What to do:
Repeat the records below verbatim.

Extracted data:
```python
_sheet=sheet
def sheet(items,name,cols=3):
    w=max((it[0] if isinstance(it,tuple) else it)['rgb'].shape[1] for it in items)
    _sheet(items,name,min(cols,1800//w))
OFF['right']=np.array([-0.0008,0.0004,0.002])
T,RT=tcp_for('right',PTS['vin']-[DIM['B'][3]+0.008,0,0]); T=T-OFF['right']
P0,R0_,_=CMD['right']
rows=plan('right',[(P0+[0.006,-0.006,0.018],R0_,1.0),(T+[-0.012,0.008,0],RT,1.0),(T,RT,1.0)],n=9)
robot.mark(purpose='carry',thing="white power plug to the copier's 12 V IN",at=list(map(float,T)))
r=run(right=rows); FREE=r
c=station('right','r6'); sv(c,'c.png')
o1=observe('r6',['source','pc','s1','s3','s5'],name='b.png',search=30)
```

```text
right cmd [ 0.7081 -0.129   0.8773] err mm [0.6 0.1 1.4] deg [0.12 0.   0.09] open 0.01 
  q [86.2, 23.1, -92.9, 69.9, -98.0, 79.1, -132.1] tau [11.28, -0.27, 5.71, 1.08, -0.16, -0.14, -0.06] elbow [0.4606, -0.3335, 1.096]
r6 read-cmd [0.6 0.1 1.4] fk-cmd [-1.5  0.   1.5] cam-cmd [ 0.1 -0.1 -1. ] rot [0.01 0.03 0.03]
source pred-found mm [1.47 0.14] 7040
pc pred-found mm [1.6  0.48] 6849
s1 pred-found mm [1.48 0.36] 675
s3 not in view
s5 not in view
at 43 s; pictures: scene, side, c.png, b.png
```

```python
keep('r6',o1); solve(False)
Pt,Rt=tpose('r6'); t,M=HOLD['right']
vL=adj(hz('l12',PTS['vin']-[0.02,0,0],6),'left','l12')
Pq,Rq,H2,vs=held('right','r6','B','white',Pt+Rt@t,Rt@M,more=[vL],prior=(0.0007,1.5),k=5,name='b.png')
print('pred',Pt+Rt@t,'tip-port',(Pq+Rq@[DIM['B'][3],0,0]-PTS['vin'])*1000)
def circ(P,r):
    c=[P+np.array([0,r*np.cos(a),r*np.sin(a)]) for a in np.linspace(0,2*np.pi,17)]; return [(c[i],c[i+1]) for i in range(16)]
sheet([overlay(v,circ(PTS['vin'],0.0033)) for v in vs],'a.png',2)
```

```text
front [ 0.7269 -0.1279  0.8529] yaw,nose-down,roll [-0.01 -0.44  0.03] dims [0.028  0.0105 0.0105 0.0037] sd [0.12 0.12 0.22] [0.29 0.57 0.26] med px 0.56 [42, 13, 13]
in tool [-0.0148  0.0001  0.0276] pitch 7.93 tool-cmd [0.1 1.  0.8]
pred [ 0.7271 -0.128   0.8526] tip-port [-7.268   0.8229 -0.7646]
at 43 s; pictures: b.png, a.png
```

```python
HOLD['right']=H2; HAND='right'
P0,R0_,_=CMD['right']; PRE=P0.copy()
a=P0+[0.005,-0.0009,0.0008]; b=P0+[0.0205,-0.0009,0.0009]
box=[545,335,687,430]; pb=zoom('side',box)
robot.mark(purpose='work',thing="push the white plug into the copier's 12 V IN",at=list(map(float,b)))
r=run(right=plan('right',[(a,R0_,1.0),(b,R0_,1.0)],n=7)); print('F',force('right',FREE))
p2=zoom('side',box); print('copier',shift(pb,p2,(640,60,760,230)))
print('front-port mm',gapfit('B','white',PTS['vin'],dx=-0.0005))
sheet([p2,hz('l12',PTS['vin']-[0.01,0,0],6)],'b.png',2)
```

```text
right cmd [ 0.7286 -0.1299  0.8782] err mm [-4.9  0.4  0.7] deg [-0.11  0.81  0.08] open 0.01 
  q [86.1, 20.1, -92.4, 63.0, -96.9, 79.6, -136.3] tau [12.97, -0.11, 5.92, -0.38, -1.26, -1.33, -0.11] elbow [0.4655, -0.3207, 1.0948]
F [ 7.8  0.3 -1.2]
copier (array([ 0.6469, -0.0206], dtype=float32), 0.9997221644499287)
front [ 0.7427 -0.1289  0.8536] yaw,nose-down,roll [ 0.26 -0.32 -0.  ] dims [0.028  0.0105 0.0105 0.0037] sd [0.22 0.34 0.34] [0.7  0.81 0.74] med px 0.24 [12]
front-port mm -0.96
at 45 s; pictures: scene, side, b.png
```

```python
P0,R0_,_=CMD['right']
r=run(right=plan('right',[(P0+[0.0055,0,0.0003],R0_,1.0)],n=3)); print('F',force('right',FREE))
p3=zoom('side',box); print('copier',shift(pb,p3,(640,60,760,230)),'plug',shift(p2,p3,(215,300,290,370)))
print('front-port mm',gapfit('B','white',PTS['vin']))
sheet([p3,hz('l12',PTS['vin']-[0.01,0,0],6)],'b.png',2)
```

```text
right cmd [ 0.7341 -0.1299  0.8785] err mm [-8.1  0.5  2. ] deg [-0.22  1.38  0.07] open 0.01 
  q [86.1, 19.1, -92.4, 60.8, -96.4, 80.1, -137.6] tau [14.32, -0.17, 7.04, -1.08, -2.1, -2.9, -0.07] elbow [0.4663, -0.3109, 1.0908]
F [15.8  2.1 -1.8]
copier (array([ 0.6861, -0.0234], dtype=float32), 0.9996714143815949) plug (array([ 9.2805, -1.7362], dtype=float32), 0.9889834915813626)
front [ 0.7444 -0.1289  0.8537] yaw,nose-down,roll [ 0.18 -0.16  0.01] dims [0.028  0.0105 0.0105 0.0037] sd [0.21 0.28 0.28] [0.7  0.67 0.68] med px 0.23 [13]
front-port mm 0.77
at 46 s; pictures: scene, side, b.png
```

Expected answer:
```python
_sheet=sheet
def sheet(items,name,cols=3):
    w=max((it[0] if isinstance(it,tuple) else it)['rgb'].shape[1] for it in items)
    _sheet(items,name,min(cols,1800//w))
OFF['right']=np.array([-0.0008,0.0004,0.002])
T,RT=tcp_for('right',PTS['vin']-[DIM['B'][3]+0.008,0,0]); T=T-OFF['right']
P0,R0_,_=CMD['right']
rows=plan('right',[(P0+[0.006,-0.006,0.018],R0_,1.0),(T+[-0.012,0.008,0],RT,1.0),(T,RT,1.0)],n=9)
robot.mark(purpose='carry',thing="white power plug to the copier's 12 V IN",at=list(map(float,T)))
r=run(right=rows); FREE=r
c=station('right','r6'); sv(c,'c.png')
o1=observe('r6',['source','pc','s1','s3','s5'],name='b.png',search=30)
```

```text
right cmd [ 0.7081 -0.129   0.8773] err mm [0.6 0.1 1.4] deg [0.12 0.   0.09] open 0.01 
  q [86.2, 23.1, -92.9, 69.9, -98.0, 79.1, -132.1] tau [11.28, -0.27, 5.71, 1.08, -0.16, -0.14, -0.06] elbow [0.4606, -0.3335, 1.096]
r6 read-cmd [0.6 0.1 1.4] fk-cmd [-1.5  0.   1.5] cam-cmd [ 0.1 -0.1 -1. ] rot [0.01 0.03 0.03]
source pred-found mm [1.47 0.14] 7040
pc pred-found mm [1.6  0.48] 6849
s1 pred-found mm [1.48 0.36] 675
s3 not in view
s5 not in view
at 43 s; pictures: scene, side, c.png, b.png
```

```python
keep('r6',o1); solve(False)
Pt,Rt=tpose('r6'); t,M=HOLD['right']
vL=adj(hz('l12',PTS['vin']-[0.02,0,0],6),'left','l12')
Pq,Rq,H2,vs=held('right','r6','B','white',Pt+Rt@t,Rt@M,more=[vL],prior=(0.0007,1.5),k=5,name='b.png')
print('pred',Pt+Rt@t,'tip-port',(Pq+Rq@[DIM['B'][3],0,0]-PTS['vin'])*1000)
def circ(P,r):
    c=[P+np.array([0,r*np.cos(a),r*np.sin(a)]) for a in np.linspace(0,2*np.pi,17)]; return [(c[i],c[i+1]) for i in range(16)]
sheet([overlay(v,circ(PTS['vin'],0.0033)) for v in vs],'a.png',2)
```

```text
front [ 0.7269 -0.1279  0.8529] yaw,nose-down,roll [-0.01 -0.44  0.03] dims [0.028  0.0105 0.0105 0.0037] sd [0.12 0.12 0.22] [0.29 0.57 0.26] med px 0.56 [42, 13, 13]
in tool [-0.0148  0.0001  0.0276] pitch 7.93 tool-cmd [0.1 1.  0.8]
pred [ 0.7271 -0.128   0.8526] tip-port [-7.268   0.8229 -0.7646]
at 43 s; pictures: b.png, a.png
```

```python
HOLD['right']=H2; HAND='right'
P0,R0_,_=CMD['right']; PRE=P0.copy()
a=P0+[0.005,-0.0009,0.0008]; b=P0+[0.0205,-0.0009,0.0009]
box=[545,335,687,430]; pb=zoom('side',box)
robot.mark(purpose='work',thing="push the white plug into the copier's 12 V IN",at=list(map(float,b)))
r=run(right=plan('right',[(a,R0_,1.0),(b,R0_,1.0)],n=7)); print('F',force('right',FREE))
p2=zoom('side',box); print('copier',shift(pb,p2,(640,60,760,230)))
print('front-port mm',gapfit('B','white',PTS['vin'],dx=-0.0005))
sheet([p2,hz('l12',PTS['vin']-[0.01,0,0],6)],'b.png',2)
```

```text
right cmd [ 0.7286 -0.1299  0.8782] err mm [-4.9  0.4  0.7] deg [-0.11  0.81  0.08] open 0.01 
  q [86.1, 20.1, -92.4, 63.0, -96.9, 79.6, -136.3] tau [12.97, -0.11, 5.92, -0.38, -1.26, -1.33, -0.11] elbow [0.4655, -0.3207, 1.0948]
F [ 7.8  0.3 -1.2]
copier (array([ 0.6469, -0.0206], dtype=float32), 0.9997221644499287)
front [ 0.7427 -0.1289  0.8536] yaw,nose-down,roll [ 0.26 -0.32 -0.  ] dims [0.028  0.0105 0.0105 0.0037] sd [0.22 0.34 0.34] [0.7  0.81 0.74] med px 0.24 [12]
front-port mm -0.96
at 45 s; pictures: scene, side, b.png
```

```python
P0,R0_,_=CMD['right']
r=run(right=plan('right',[(P0+[0.0055,0,0.0003],R0_,1.0)],n=3)); print('F',force('right',FREE))
p3=zoom('side',box); print('copier',shift(pb,p3,(640,60,760,230)),'plug',shift(p2,p3,(215,300,290,370)))
print('front-port mm',gapfit('B','white',PTS['vin']))
sheet([p3,hz('l12',PTS['vin']-[0.01,0,0],6)],'b.png',2)
```

```text
right cmd [ 0.7341 -0.1299  0.8785] err mm [-8.1  0.5  2. ] deg [-0.22  1.38  0.07] open 0.01 
  q [86.1, 19.1, -92.4, 60.8, -96.4, 80.1, -137.6] tau [14.32, -0.17, 7.04, -1.08, -2.1, -2.9, -0.07] elbow [0.4663, -0.3109, 1.0908]
F [15.8  2.1 -1.8]
copier (array([ 0.6861, -0.0234], dtype=float32), 0.9996714143815949) plug (array([ 9.2805, -1.7362], dtype=float32), 0.9889834915813626)
front [ 0.7444 -0.1289  0.8537] yaw,nose-down,roll [ 0.18 -0.16  0.01] dims [0.028  0.0105 0.0105 0.0037] sd [0.21 0.28 0.28] [0.7  0.67 0.68] med px 0.23 [13]
front-port mm 0.77
at 46 s; pictures: scene, side, b.png
```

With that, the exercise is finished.